In Libya, a Lesson for Iran
Moammar Gaddafi leaned across the couch and surprised me with the question he posed, squinting as he searched my face for reaction: "Why do you drink poison?"
I could guess where the Libyan dictator was headed but asked him to explain. During a news conference, we had just engaged in a verbal confrontation over terrorism, and he had asked to see me alone -- perhaps, I thought, to articulate his position better, or just to arrest me. "Alcohol," he said through an interpreter. "You people in the West poison yourself with alcohol. You are fools."
That 1973 interview in Tripoli and an even more venomous conversation with Gaddafi 14 years later accustomed me never to be surprised by anything he does. And no one -- beginning with the Scottish and British officials trying to glide away from a truly reprehensible act -- should have been surprised by the hero's welcome Gaddafi gave to Abdel Basset Ali al-Megrahi, a Libyan intelligence agent convicted of the 1988 bombing of Pan Am Flight 103.
The hoopla in Tripoli for Megrahi, released from a Scottish jail for "humanitarian reasons," was not only in Gaddafi's nature. It was in his interest.

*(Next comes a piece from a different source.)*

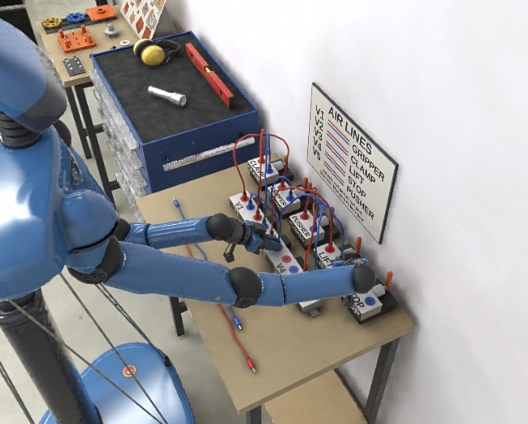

Gaddafi needed to lionize Megrahi to continue to assert that his regime had no connection to the Lockerbie tragedy -- despite evidence to the contrary. Megrahi had to be visibly rewarded for enduring the unjust persecution claimed in Gaddafi's version. No surprise, no afterthought, the welcome was an essential goal that Gaddafi never let out of his sight.

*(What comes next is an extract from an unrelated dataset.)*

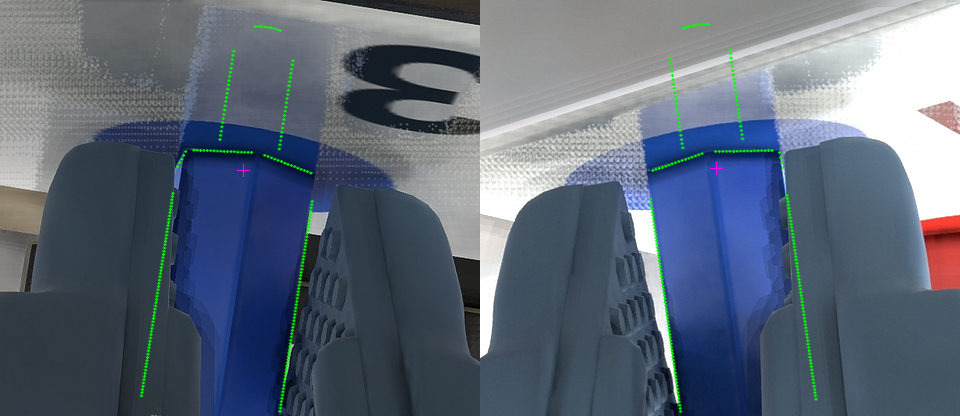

U.S. officials have to deal not only with the odious aftermath of Megrahi's release but also with Gaddafi's plan to visit New York next month to address the United Nations. They should remember that Gaddafi is crazy, but crazy like a monomaniacal fox.
It has alas become too late to obtain justice for the 270 victims of the Lockerbie bombing. Letting Gaddafi off the hook was an implicit feature of the 2003 plea bargain that George W. Bush and Tony Blair struck with the Libyan leader to get Tripoli to end its nuclear and chemical weapons programs and help roll up terrorist networks it had previously supported.
But it is not too late to apply lessons from that plea bargaining to President Obama's determination to reach a somewhat similar arrangement with Iran. Like Gaddafi, Mahmoud Ahmadinejad and his followers have one goal they can never abandon, even if it must remain swaddled in silence and in their promises to change in other ways.
Iranians live in a culture of negotiation, much as Americans venerate entrepreneurship or the French value style and elegance. The act of negotiating, for Iranians, is a high art and the ultimate framework for all human interaction. Arriving at a quick, clear outcome based on compromise is amateurish and rude, if not unpatriotic.
I was reminded of this recently by Abbas Kiarostami's masterfully minimalist film "Taste of Cherry," now available on DVD. Like the work of many serious moviemakers, Kiarostami's film succeeds because it places national character at its center. The plot:
A man tries to persuade strangers to help him commit suicide (for undisclosed reasons) in return for money. The movie becomes a long, continuous negotiation among many players, in which the pros and cons of every conceivable action are debated, weighed and reformulated. And in the end, no one is clear exactly what has happened.
Even the power struggle going on in Iran has taken on many traits of a negotiation between the rulers and the dissidents. Fraudulent elections, protests, Stalinist show trials and staggering human rights abuses have given rise to a national dialogue about the Islamic republic's outdated institutions -- particularly the office of Supreme Guide occupied by Ayatollah Ali Khamenei.
So Iranians will be comfortable with the elaborate interlocking negotiations that will have to involve the United States, Israel, Russia, the European powers and China to bring a halt to Tehran's current nuclear and missile programs. But in the end, whatever the regime seems to have promised, it will have to be able to communicate to its people that Iran has not given up the instrument that guarantees a continuing place at the top negotiating table -- the capability to build a nuclear weapon.
That is Tehran's equivalent of Megrahi's welcome, whatever the rest of the plea bargain says. Such a deal may be worth it for Obama, and for the United States, on balance. But he, and we, should be under no illusion about the result Tehran has in mind.